Ces outrances qui balaient toute objection- il y en a bien d’autres, il est vrai, plus répandues et plus terrifiantes – vont en fait à l’encontre de l’esprit des Lumières, ce moment rare de la pensée qui mise sur la raison, sur la diversité des opinions, sur le savoir. Ce vent de liberté qui a soufflé et souffle encore un peu, au moins sur l’Europe, depuis le XVIIIème siècle. Cette insolence vivifiante que les Eglises n’ont pas réussi à faire taire. Avant, pour certaines d’entre elles (pas toutes), de s’en accommoder. Ce qui, soit dit en passant, afflige Michel Houellebecq. Ce désespéré-là estime, dans la Revue des Deux Mondes, que les Lumières ont constitué «une catastrophe civilisationnelle». Il n’est pas le seul à pourfendre l’héritage de Voltaire. A l’opposé des nostalgiques du catholicisme d’autrefois, à gauche, la science politique dite «post-coloniale» accuse cette période de libération intellectuelle d’eurocentrisme.
Vacillantes, les Lumières… Si l’on ajoute à cela le plus terrifiant, l’étendue du djihadisme, du fanatisme islamique, au Moyen-Orient et en Afrique, et à nos portes, avec tant de fadas illuminés et assassins, on a assez de raisons de s’alarmer.
Cela suffit. Pas besoin que l’hystérie ultra-écologiste prenne aussi une tournure religieuse, avec ses vindictes, ses excommunions, ses réticences face à la science, ses menaces d’enfer. Même avec une Madone touchante, cela devient lourd.
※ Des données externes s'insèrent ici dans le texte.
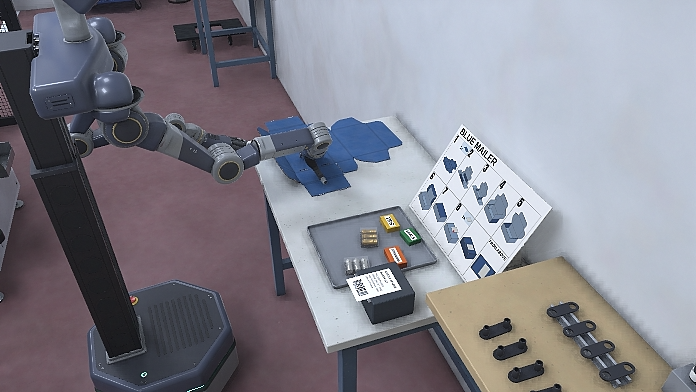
Cette musique-là, on l’a trop entendue au fil des siècles. Amusant d’ailleurs de voir que des ultra-cathos s’inquiètent de cette concurrence sur le marché des religions. L’archevêque de Cracovie, Marek Jedraszewski, a descendu en flèche Greta Thumberg en la qualifiant d’ «oracle» essayant de « rompre avec toute la tradition chrétienne». Une Antéchrist inattendue!
Désespérés et hystériques, lâchez-nous les basques. Déjà pour des raisons esthétiques. Vos discours, pardon, témoignent d’une bien pauvre rhétorique. Dans le registre, on a connu mieux: avec Kafka, Cioran, Drieu la Rochelle, ou même Houellebecq, le désespoir a produit des trésors littéraires.
Et puis laissez-nous le plaisir – dont vous vous gaussez – d’imaginer des fenêtres sur la toile noire de nos peurs. Enfin, laissez-nous faire la fête. Vous la détestez si l’on n’y brandit pas des slogans. Ne serait-ce que pour cela, on a une diable d’envie de vous tourner le dos et de chercher nos jouissances loin de vos remontrances. Merci de mettre la sourdine, ne serait-ce qu’un jour, ne serait-ce qu’un an.